Jリーグを観戦する理由は人それぞれあると思います。単純にサッカーが好きだから。愛着のあるクラブがあるから。イケメン選手がいるから-。応援の仕方は千差万別。そのうちの1つに、地元出身の選手がいるからという理由で見るのも面白いと思います。

 サッカーどころの静岡で生まれ育った私にとってJリーガーは身近な存在でした。物心ついた時からサッカーを始め、将来はプロ選手になることを目指していましたが、その夢はかないませんでした。ただ、小中学時代にチームメートだった同級生3人がJリーガーになり、現役選手として活躍しています。そんな3人の今だからこそ明かせる秘話をお届けします。

 1人目は元日本代表で今季7シーズンぶりにJ2千葉に復帰したMF水野晃樹(29)です。彼とは小中学校の選抜チーム・清水FCで6年間一緒にプレーしていました。当時のトレードマークは「半袖半ズボン」。練習中の服装は1年中変わらず、真冬でもはつらつとプレーしていたことを今でも鮮明に覚えています。理由を聞くと「動きやすいから」。今でこそイケメンJリーガーとして有名ですが、昔は天然キャラで愛されていた選手です。高校サッカーの名門・清水商(現清水桜が丘)に進学すると、3年時に主将を務めながら、グラウンド脇のトイレを欠かさず掃除することが日課だったとか!? サッカーに対する姿勢は昔からストイックでした。

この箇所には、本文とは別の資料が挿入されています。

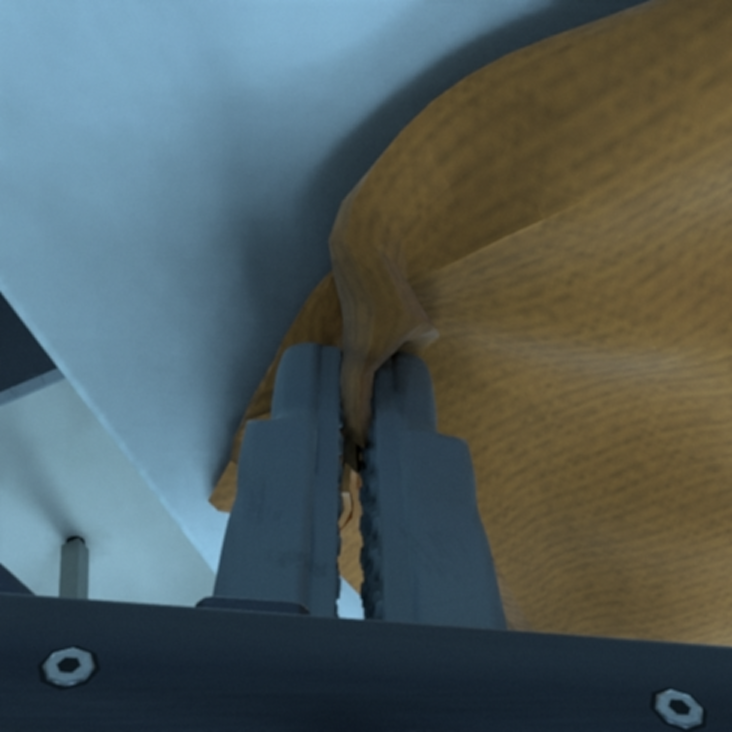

 2人目は今季から松本に加入したFW荒田智之(29)です。小学校時代から足元の技術は高く、難易度の高いリフティングも難なくことなすほど。小学生ながら試合では元フランス代表のFWジダン氏が得意としていたマルセイユルーレットも使いこなしていました。高校時代は全国総体静岡県大会で荒田選手が所属する清水東と対戦し、決勝点を決められました。とにかく、技術は天下一品でした。今年2月の鹿児島キャンプ取材中に再会すると、松本の厳しいトレーニングで多少疲れ気味でしたが「今年は結果にこだわるよ」と力強く話していました。

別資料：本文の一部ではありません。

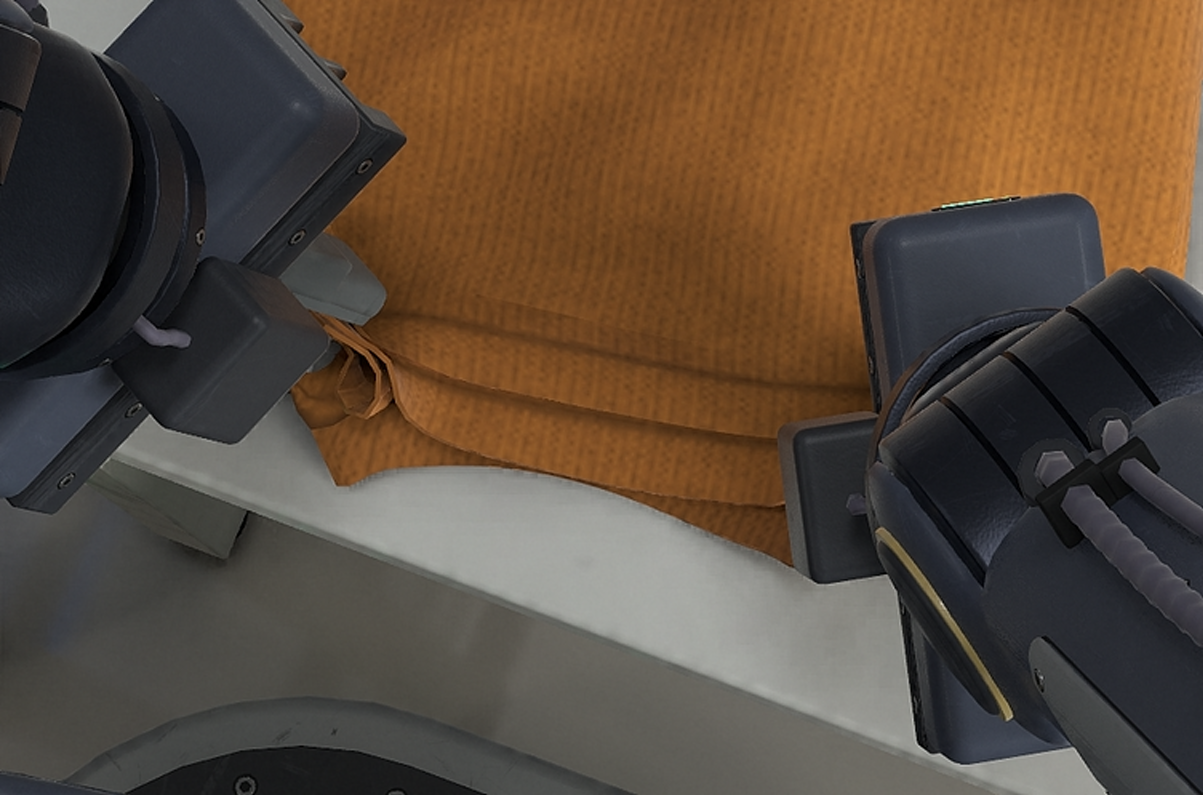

 最後は北京五輪日本代表で現在神戸で活躍するGK山本海人(29)選手です。小学校時代は所属する少年団チームでFWとしてプレーし、選抜チームではGKを任されていました。“二刀流”の挑戦に当時は「GKはあまり得意ではない」と話していたのが印象的ですが、身体能力の高さは群を抜いていました。身長が高いというだけの理由で半ば強制的にGKをやらされていましたが、あのころの経験が今に生きているのかもしれません。

 地元出身選手の活躍はいつになってもうれしいものです。サッカー経験者でなくても、近所でボールを蹴っていた少年がJリーガーになるというケースも少なくないと思います。郷土が誇るJリーガーを追う-。そんな視点でサッカーを観戦するのも楽しみの1つではないでしょうか。

 ◆神谷亮磨(かみや・りょうま)1985年(昭60)8月28日、静岡市清水区生まれ。幼稚園からサッカーを始め、高校は東海大翔洋(旧東海大一)でプレー。08年入社。11、12年はJ2磐田を取材し、今季から清水担当。